Шрифт:
Закладка:
— Я пришел спросить, в какой больнице находится ваш кондитер и как здоровье служанки? — Финк подумал, что у начальника полиции как раз такая супруга, которую мог бы пожелать себе любой полицейский. Милая, чуткая, внимательная. Именно она, познакомившись с женами полицейских, всегда была готова помочь всем тем, чем только может помочь один человек другому. Вот и сейчас сама предлагает вдовцу Флемингу присылать его детей к ней, словно шум и детская возня в доме ее совершенно не касаются.
— Антонио уже дома, еще очень бледен, но сказал, что быстрее придет в себя, если будет что-то делать. Вы можете найти его на кухне. Что же до милой Софи, врачи считают, что ее шансы близки к нулю! Подумать только, если бы дети вернулись раньше! Они непременно попробовали бы этого крема. Ума не приложу, как я сама отказалась, ограничившись кофе. Как представлю… мороз по коже.
— А где были ваши дети?
— На даче у Фельтонов! — всплеснула руками Луиза. — Это совсем близко. Вчера там устраивался большой детский праздник с ночным факельным шествием и карнавалом. День рождения их дочери. Вообще-то, обычно праздновали в конце июня, но Эльвира сказала, что они собираются куда-то уехать, и тогда девочка лишится праздника среди сверстников. Мы много лет дружим семьями, и нередко дети по нескольку дней живут то у нас на даче, то у них. Обычно мы, правда, стараемся сопровождать их, но тут мне нужно было занять Шарлотту, поводить ее по магазинам, показать, как изменился за время ее отсутствия Лондон. Праздничный обед должен был начаться в шесть часов вечера, поезд с детьми прибывал на вокзал в четыре, Шарлотта вместе с Софи взбивала крем на кухне, Антонио возился с паштетом. Когда торт был готов, Лотти как раз облизывала миску из-под крема. Увидев меня, она предложила выпить кофе. Я посмотрела на часы, в моем распоряжении было минут двадцать. Более чем достаточно. Правда, я не прикоснулась к крему, однажды в детстве переела сладкого и с тех пор утратила к этому делу всяческий интерес. Кроме того, кастрюлька для взбивания была вся липкая от крема, Шарлотта еще та хозяйка. Но у нее, по крайней мере, был передник и голые руки, я же уже была готова выйти из дома, и если бы хотя бы одно пятнышко…
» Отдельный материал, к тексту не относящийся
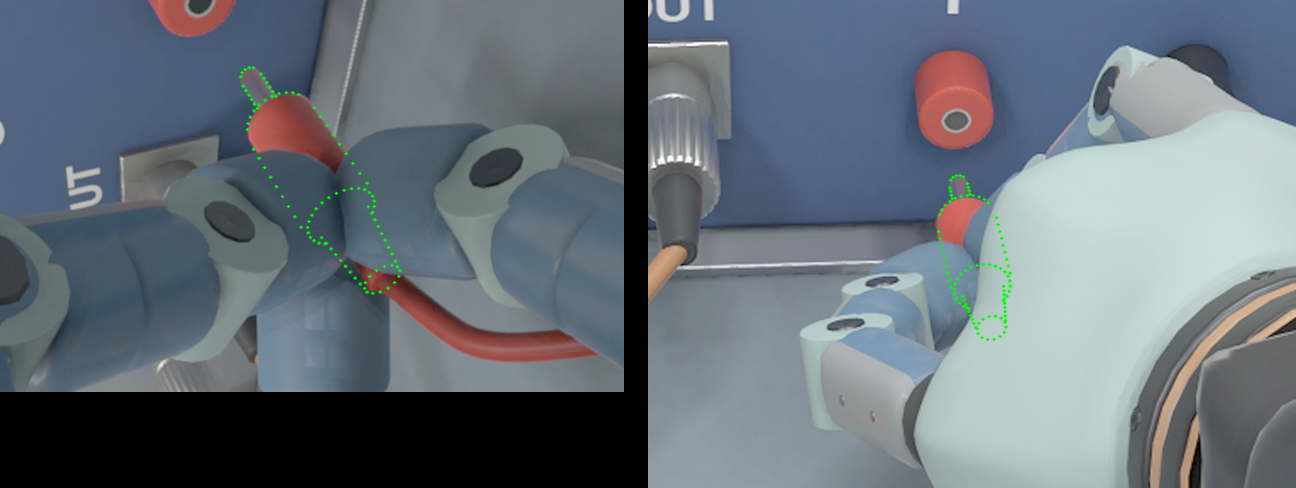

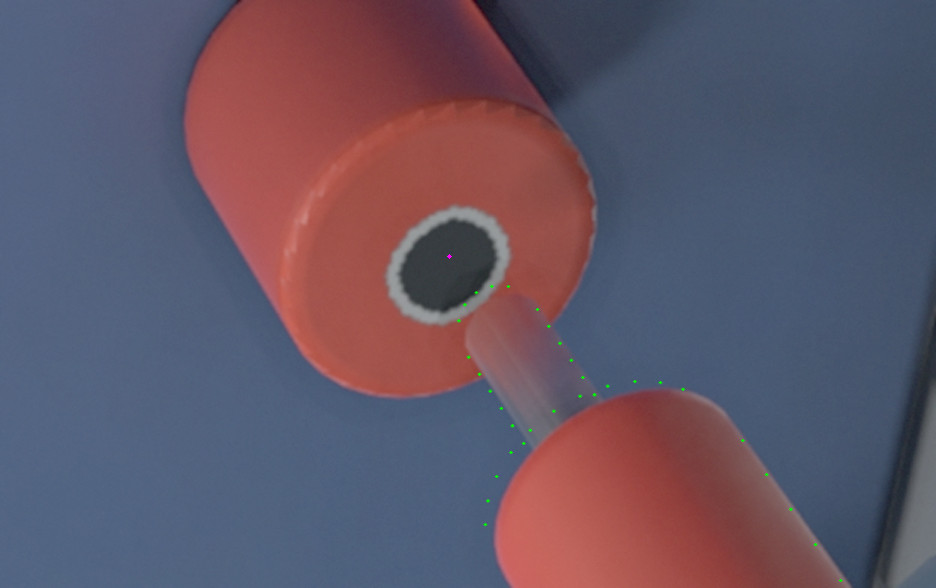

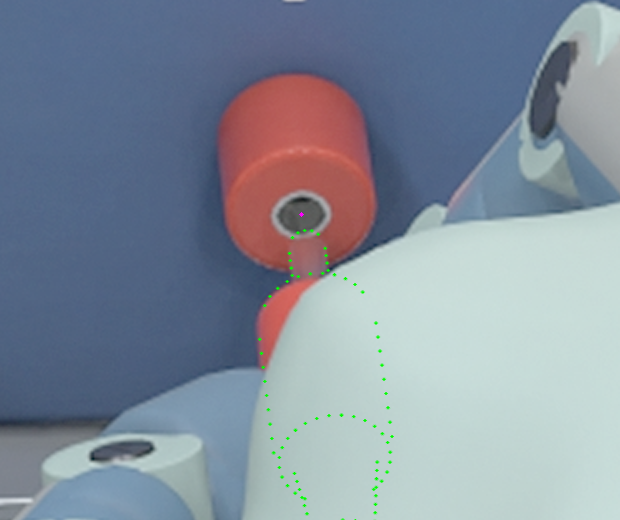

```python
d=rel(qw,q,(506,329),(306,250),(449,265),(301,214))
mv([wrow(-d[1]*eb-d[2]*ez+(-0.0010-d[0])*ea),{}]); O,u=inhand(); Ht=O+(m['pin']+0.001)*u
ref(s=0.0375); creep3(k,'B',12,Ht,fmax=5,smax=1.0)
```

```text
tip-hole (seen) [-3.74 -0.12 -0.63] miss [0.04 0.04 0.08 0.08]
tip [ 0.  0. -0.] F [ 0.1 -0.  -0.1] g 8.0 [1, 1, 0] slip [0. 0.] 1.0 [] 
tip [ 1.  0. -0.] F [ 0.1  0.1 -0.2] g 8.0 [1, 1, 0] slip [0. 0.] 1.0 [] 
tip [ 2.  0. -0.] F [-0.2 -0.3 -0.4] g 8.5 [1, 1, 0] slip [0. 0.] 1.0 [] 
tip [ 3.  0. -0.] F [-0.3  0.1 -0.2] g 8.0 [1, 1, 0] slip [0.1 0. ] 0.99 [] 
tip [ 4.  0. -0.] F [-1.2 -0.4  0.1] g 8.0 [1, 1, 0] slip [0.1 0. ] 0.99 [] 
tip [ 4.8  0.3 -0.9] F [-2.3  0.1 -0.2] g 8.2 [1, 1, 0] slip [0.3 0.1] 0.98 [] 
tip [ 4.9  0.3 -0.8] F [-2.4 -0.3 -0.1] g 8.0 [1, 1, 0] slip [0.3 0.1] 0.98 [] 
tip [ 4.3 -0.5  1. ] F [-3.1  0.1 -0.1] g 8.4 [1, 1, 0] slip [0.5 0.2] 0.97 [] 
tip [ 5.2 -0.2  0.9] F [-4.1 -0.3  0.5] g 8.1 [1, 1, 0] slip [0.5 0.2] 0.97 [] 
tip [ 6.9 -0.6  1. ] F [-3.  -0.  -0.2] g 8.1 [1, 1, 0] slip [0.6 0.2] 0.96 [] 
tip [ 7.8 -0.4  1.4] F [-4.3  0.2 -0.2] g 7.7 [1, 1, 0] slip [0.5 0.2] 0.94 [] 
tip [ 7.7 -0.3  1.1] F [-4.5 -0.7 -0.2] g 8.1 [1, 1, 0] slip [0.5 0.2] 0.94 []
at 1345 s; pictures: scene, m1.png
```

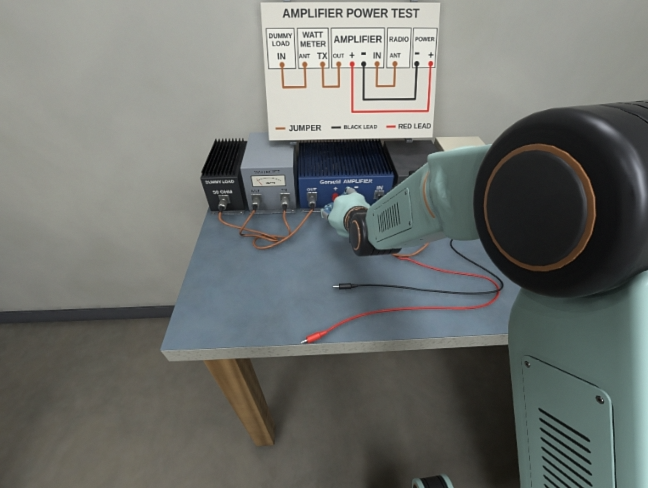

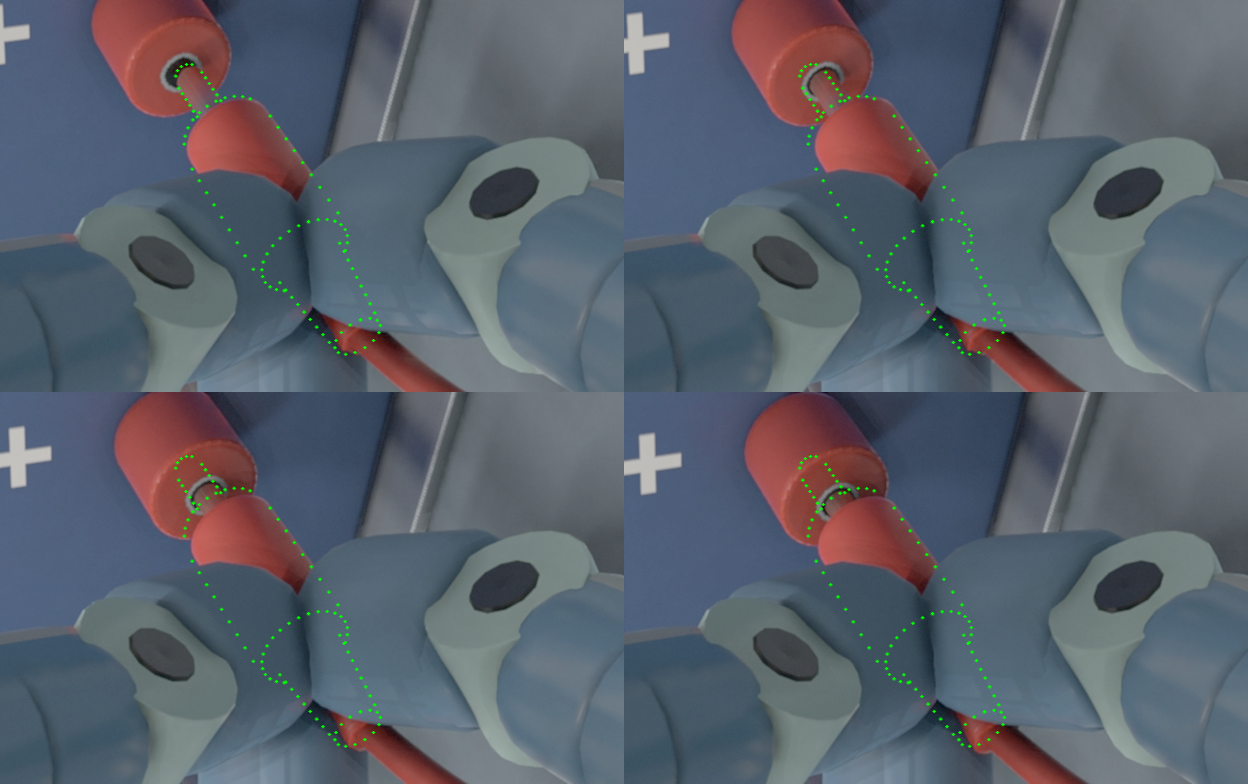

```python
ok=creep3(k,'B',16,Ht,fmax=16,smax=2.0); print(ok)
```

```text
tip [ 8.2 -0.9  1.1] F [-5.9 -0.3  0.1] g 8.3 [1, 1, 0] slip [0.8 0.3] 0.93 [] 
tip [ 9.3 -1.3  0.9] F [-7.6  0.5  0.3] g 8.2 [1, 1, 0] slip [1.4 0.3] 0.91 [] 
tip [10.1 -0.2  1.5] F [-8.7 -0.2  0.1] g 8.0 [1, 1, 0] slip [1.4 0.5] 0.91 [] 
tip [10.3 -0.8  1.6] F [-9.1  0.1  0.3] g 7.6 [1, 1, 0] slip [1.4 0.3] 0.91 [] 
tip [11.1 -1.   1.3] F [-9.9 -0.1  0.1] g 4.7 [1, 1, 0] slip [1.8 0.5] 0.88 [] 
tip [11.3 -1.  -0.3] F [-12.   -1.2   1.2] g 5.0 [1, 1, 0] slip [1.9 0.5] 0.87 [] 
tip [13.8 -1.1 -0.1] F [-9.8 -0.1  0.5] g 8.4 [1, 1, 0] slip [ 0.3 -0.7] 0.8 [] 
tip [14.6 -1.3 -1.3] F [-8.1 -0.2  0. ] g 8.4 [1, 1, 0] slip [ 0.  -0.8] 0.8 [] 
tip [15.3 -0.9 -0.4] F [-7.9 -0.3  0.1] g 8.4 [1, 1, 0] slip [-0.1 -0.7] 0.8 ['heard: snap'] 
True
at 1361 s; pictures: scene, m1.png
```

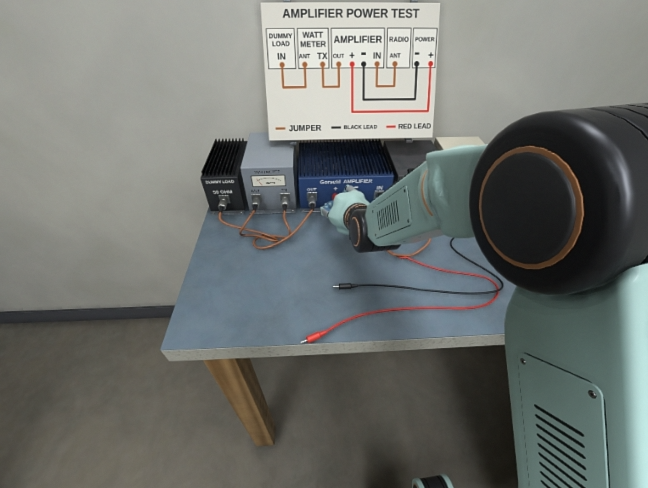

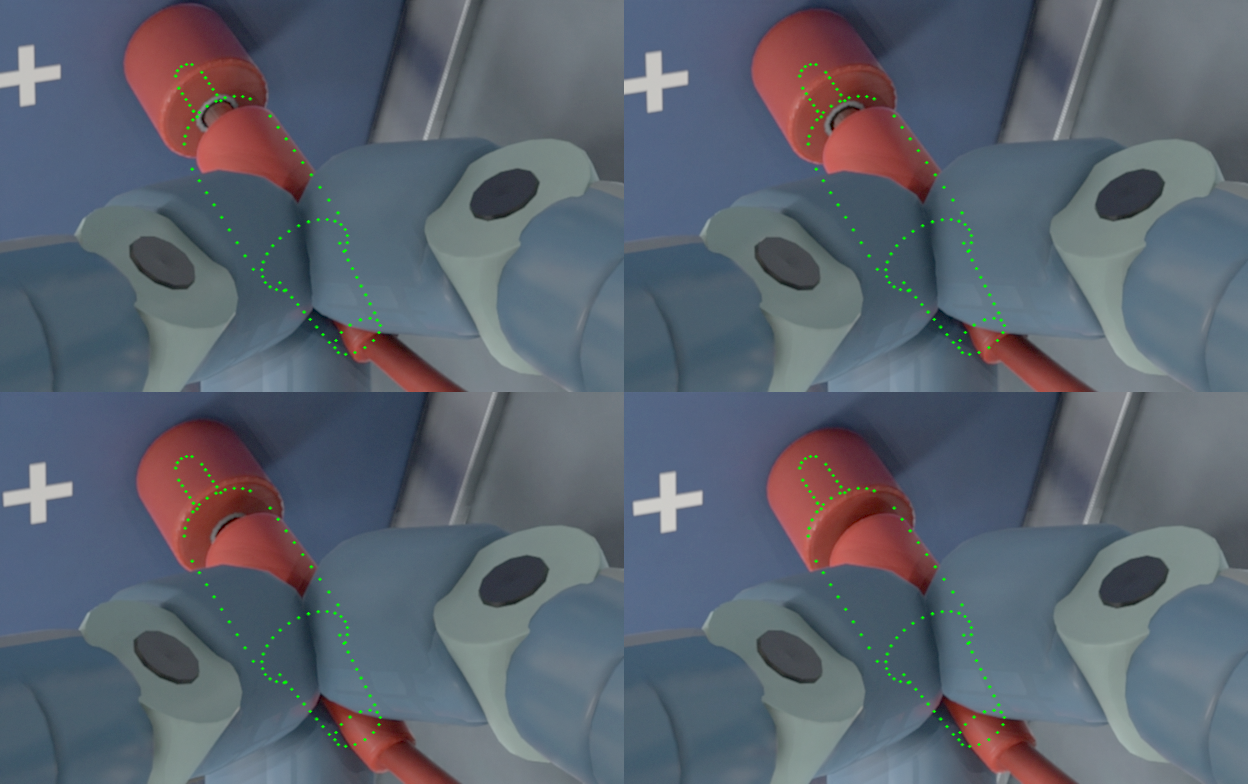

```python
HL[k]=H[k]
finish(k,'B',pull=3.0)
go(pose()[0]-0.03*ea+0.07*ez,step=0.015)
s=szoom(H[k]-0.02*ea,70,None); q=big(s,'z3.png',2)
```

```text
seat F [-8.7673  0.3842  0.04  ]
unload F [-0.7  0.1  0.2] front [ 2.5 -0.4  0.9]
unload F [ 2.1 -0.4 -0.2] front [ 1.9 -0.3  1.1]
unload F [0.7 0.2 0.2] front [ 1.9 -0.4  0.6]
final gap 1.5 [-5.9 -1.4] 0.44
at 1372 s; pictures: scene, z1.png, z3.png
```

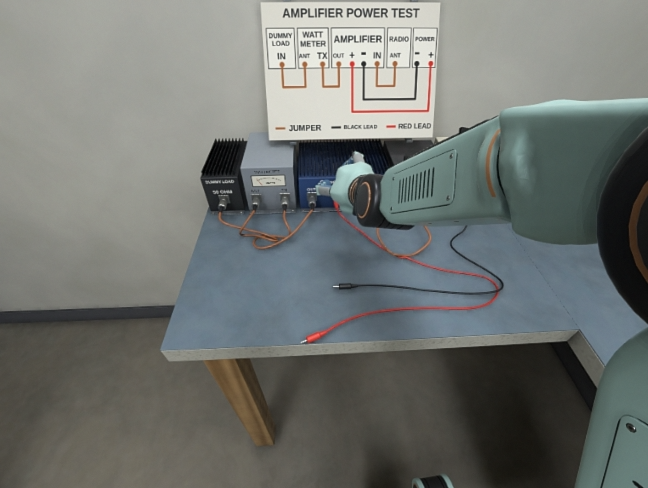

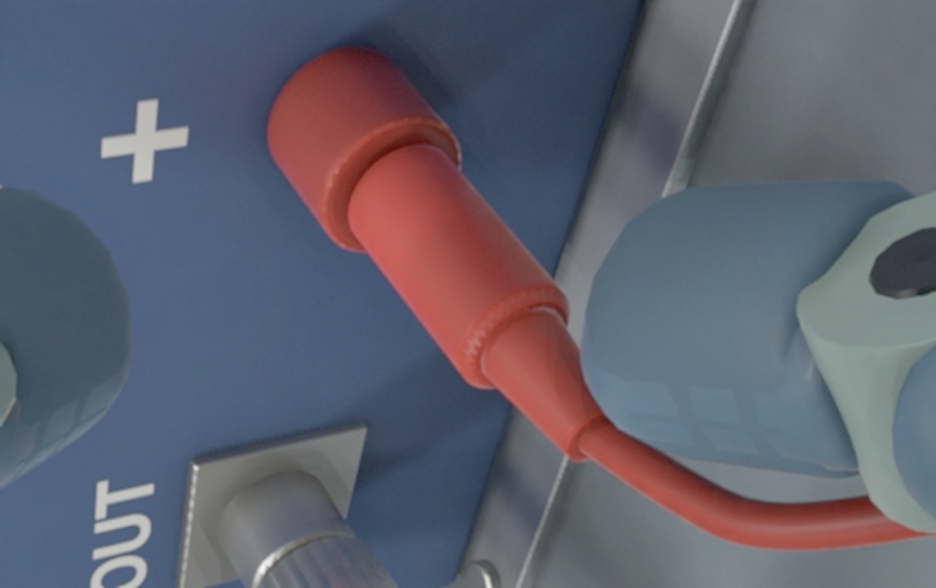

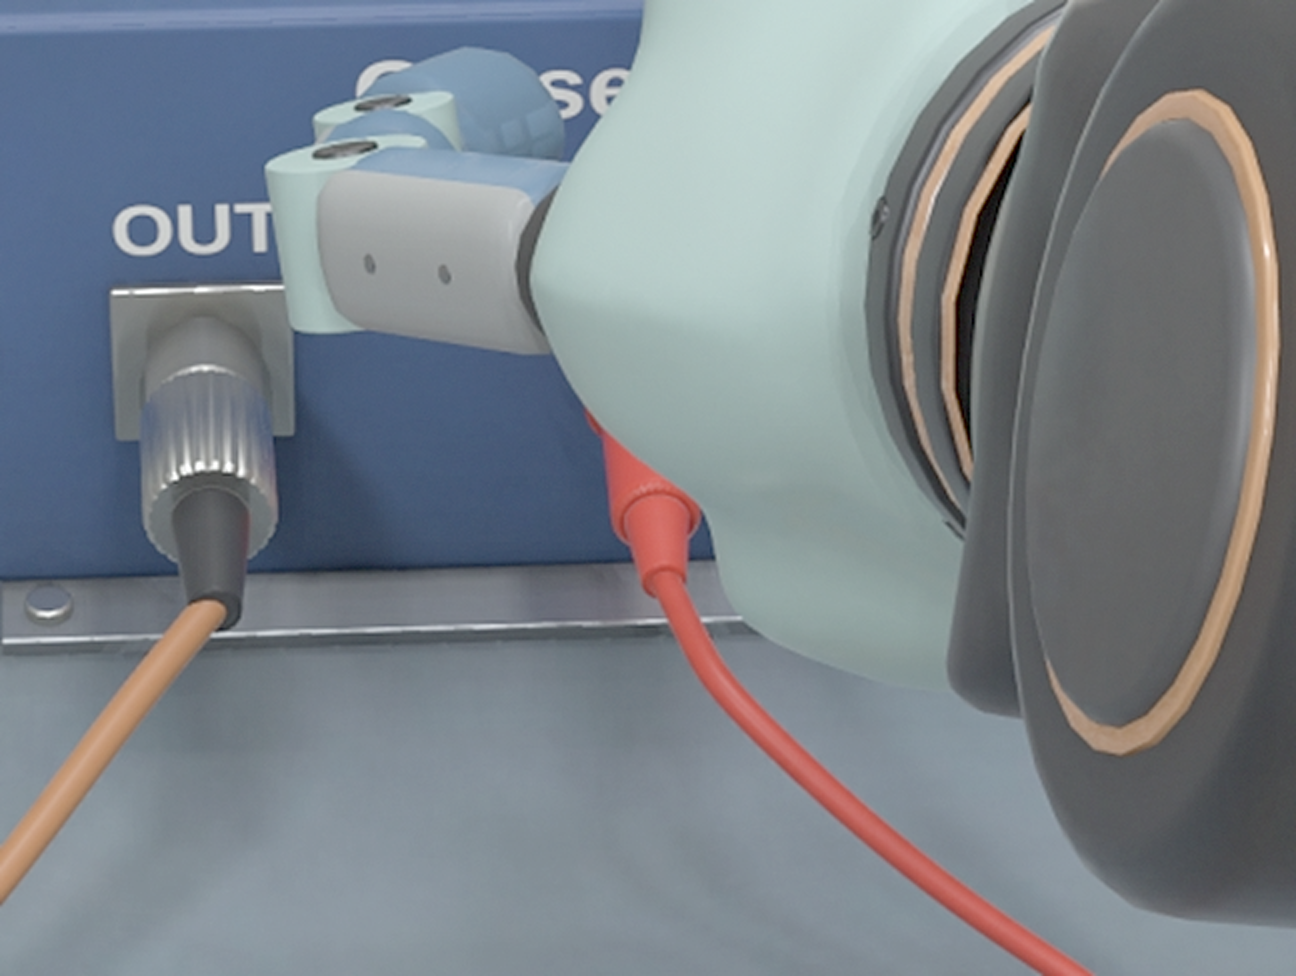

— Вы бы опоздали бы к поезду.
— Вот именно, — Луиза подняла красивые брови. — Последнее, конечно, не смертельно, дети ведь не одни, а в сопровождении взрослых, как минимум, гувернантки Фельтонов. Никто не впал бы в панику, не окажись меня на платформе. Просто отошли бы в сторонку и занялись водой с сиропом. Но я все равно терпеть не могу опаздывать.
Поняв, что от Луизы он больше ничего уже не добьется, Финк прошел на кухню, где обнаружил повара за украшением какого-то замысловатого десерта.
— Вы Антонио Гетти, который служил кондитером в частной школе Годольфин в Солсбери, графство Уилтшир? — не поздоровавшись и не представившись, выпалил Финк.
— Да, служил. Все где-то служат, — пожал плечами итальянец. — Что в этом такого?
— И вчера миссис Торнсон готовила торт по вашему рецепту?
— Можно и так сказать, если при этом закрыть глаза и заткнуть нос, — Антонио поморщился. — Десять лет назад я придумал дивный миндальный торт, а эта… эта… она и в школе была дурой и… и теперь стала не лучше. Я пробовал ее хваленый крем, якобы тот самый крем, но он, понимаете ли, горчил! Миндаль должен чуть-чуть горчить, но не так, сеньор. Я честно испек ей коржи и позволил приготовить чертов крем, но я понятия не имел, что вместо того, чтобы растолочь миндаль в самой обыкновенной ступке и потом чуть-чуть прогреть его на сковородке, эта дура притащит какую-то неведомо кем, где и из чего приготовленную смесь, которая после еще и оказалась отравой!
О, несчастная Софи! Бедная моя девочка! Я попробовал крем, понял, что это совсем не то, но дурища раскудахталась как курица, ей-то казалось, что она превзошла меня, самого Антонио Гетти! А Софи — добрая девочка не могла отказать госпоже, пробовала, хвалила. Дохвалилась!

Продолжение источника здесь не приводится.